Beijing Winter Olympics Would Tax Water Supplies, IOC Study Says

Beijing’s bid to host the 2022 Winter Olympics could deplete existing water resources, according to an International Olympic Committee report.

“Reliance on artificial snowmaking would require diversion of water from existing reservoirs and may impact other land uses,” the IOC evaluation commission said Monday after visiting the city in March. The “scale of regional air quality issues is very significant.”

IOC members will choose between Beijing and Almaty in Kazakhstan after presentations by both cities in Kuala Lumpur on July 31. Oslo; Stockholm; Krakow, Poland; and Lviv, Ukraine, all dropped out of the running citing costs and lack of local support. Russia spent a record $51 billion on the 2014 games in Sochi.

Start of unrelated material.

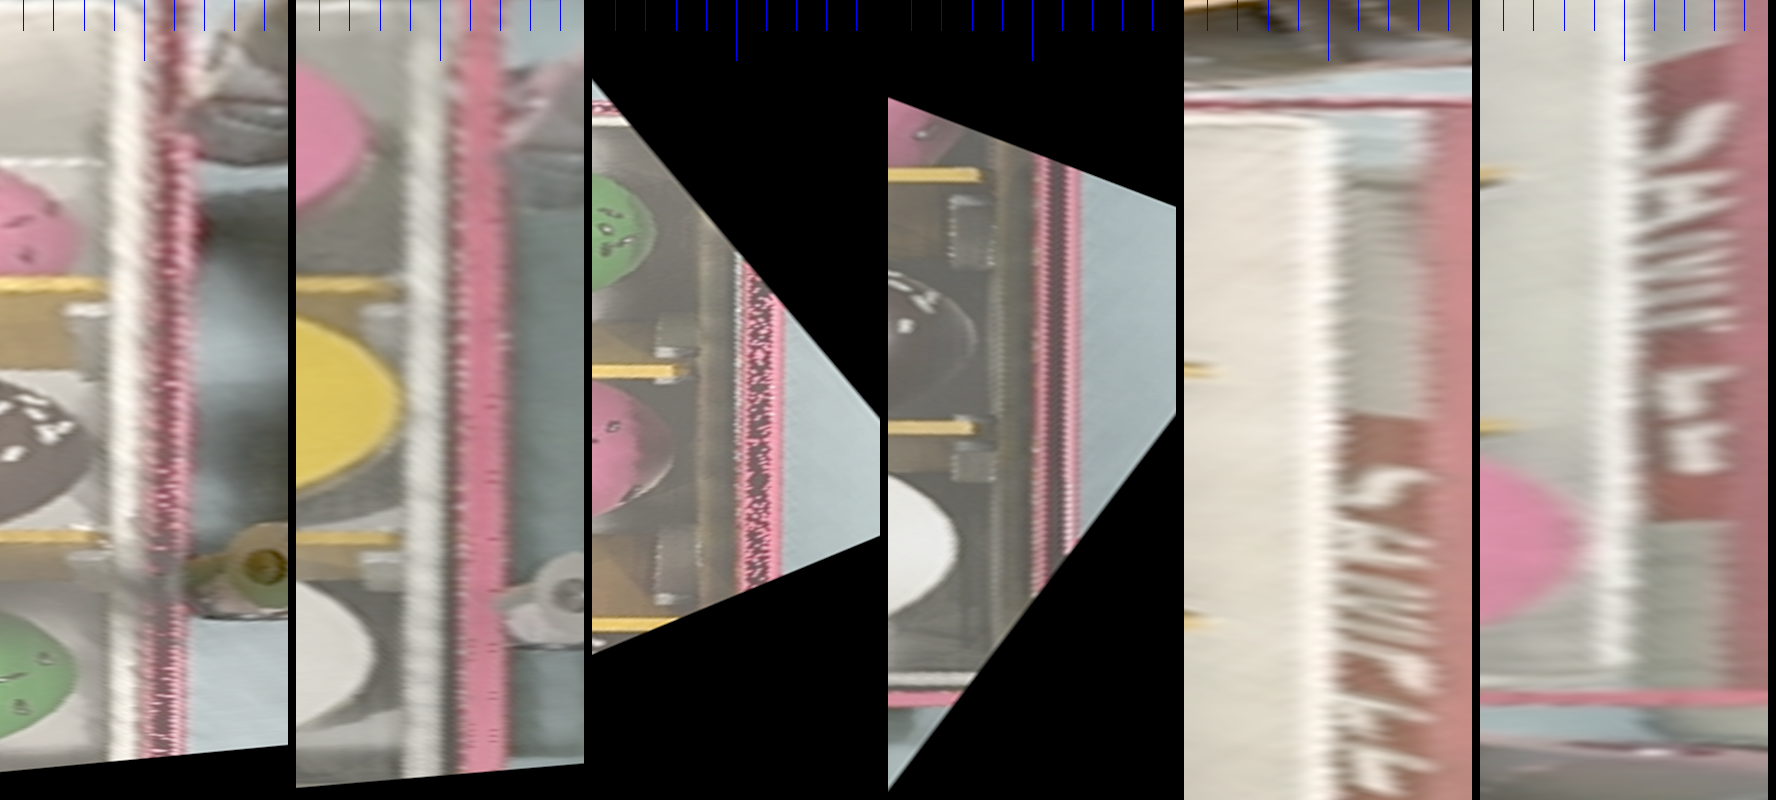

Beijing, which hosted the 2008 Summer Games, is proposing Alpine skiing and sliding venues and an Olympic Village at Yanqing adjacent to the 4,600 hectare Songshan National Nature Reserve. China has a fifth of Earth’s population yet only 7 percent of its freshwater resources.

Almaty’s bid, which also incorporates a national park, faces environmental and financial challenges of its own, the IOC said.

“Economic factors, including low oil prices and exchange rate issues, could negatively impact games preparations and the government’s capacity to provide financial and other support,” according to the report. “Combined with revenue uncertainty related to ticketing and sponsorship, the budget presents risks.”

Raising money to build hotels and housing for athletes could be difficult if market conditions change, the IOC said.

Almaty was praised for a compact site with short travel times and “good snow conditions in an Alpine environment,” while Beijing can build on environmental awareness that started with the 2008 games.